Chart 4: Total Hours Lost Due to Strike or Lockout

Then add in wildfires, heavy oil upgraders undergoing unplanned maintenance, retooling at a large auto assembly plant, and strikes aplenty from April through now and you have a picture of serial growth distortions.

SOLID BREADTH TO NOVEMBER AND DECEMBER GDP

Charts 5 (unweighted) and 6 (weighted contributions) show that November’s GDP gain was driven by considerable breadth across sectors on a weighted contribution basis.

Chart 5: November Real GDP Growth by Sector; Chart 6: Weighted Contributions from Sectors to November Real GDP

Statcan doesn't give details with the December GDP preliminary flash estimate and only says:

"Increases in manufacturing, real estate and rental and leasing, and mining, quarrying and oil and gas extraction were partially offset by decreases in transportation and warehousing, construction, and educational services."

BANK OF CANADA

I'm still standing by my hike risk narrative, and at a minimum, the strong risk that the BoC lags the Fed and goes slower because inflation risk is higher north of the border than south.

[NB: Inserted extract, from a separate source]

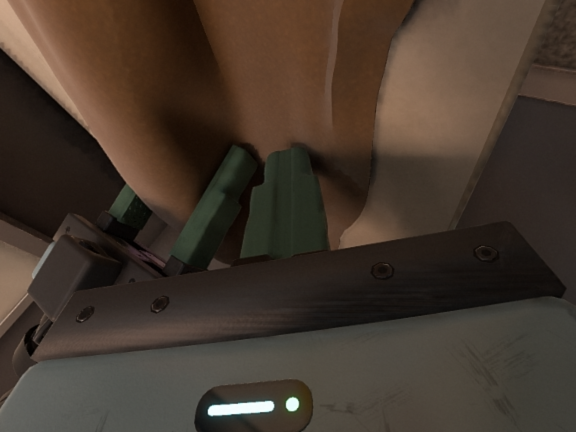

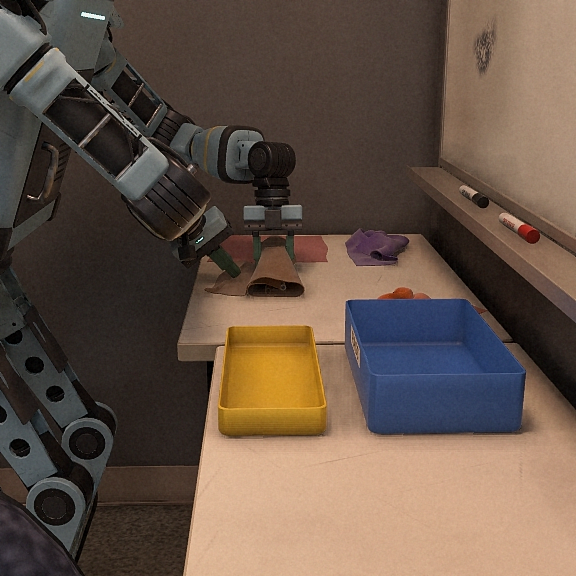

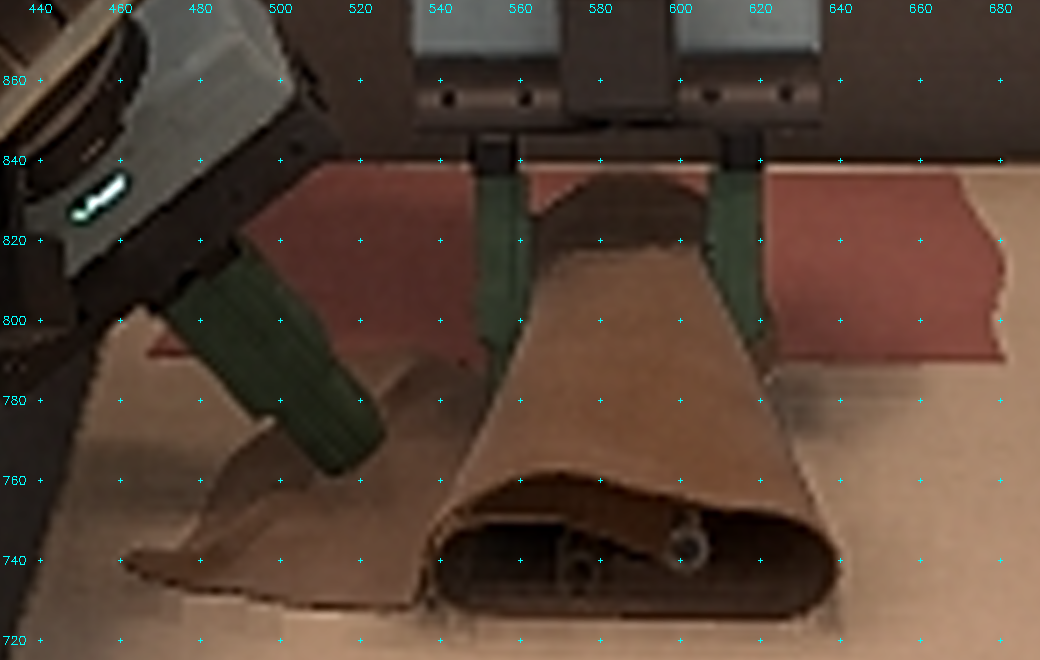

Wage growth is unsustainably high and set to remain so through collective bargaining exercises for years to come. Unlike the US, wage growth is not being paid for by productivity as labour productivity in Canada continues to tumble with everyone facing accountability for why this is happening (workers, employers, and governments). Immigration is excessive in relation to the country’s ability to house new arrivals and to provide transportation and services; prices will play the rationing role. CAD is undervalued relative to the Fed’s still strong dollar. Fiscal policy continues to fight monetary policy by contributing to GDP growth and watch the upcoming and subsequent rounds of Budgets for more poll-priming spending. Soaring global shipping costs risk pass through into core prices. The economy is just not opening up a material amount of slack fast enough to counter such pressures and others.

LESS NEGATIVITY PLEASE!!

As written extensively in my week ahead article, I think we collectively need to be more balanced with the Canadian economy commentaries. I've leaned less negatively than others. It's no service to anyone to talk recession when we're not in one, to talk weakness when resilient is a better way of looking at it, and to ignore transitory shocks that are disrupting activity. I put the BoC at the top of the list of folks who are overstating weakness.

Prior Governors would have directed their staff to have boxes in the MPR that quantify the impact of serial shocks on a shock by shock basis. This governor does not. He must be pressured for an answer. I have found that Macklem overstates weakness, largely ignores Final Domestic Demand, ignores the sizable drags on growth from inventory effects which is actually a positive, says (overstated) weakness is all because of him, while totally ignoring the serial shocks that have nothing to do with him. I think that's because the Governor is putting aside a proper reading of what's going on in favour of trying to jawbone folks into believing this fairy tale about how the BoC will durably hit 2% inflation. Make it sound worse so people have more belief in hitting 2%. The danger to that approach is if growth remains resilient and other drivers of inflation risk persist or are intensifying, then he'll have egg on his face.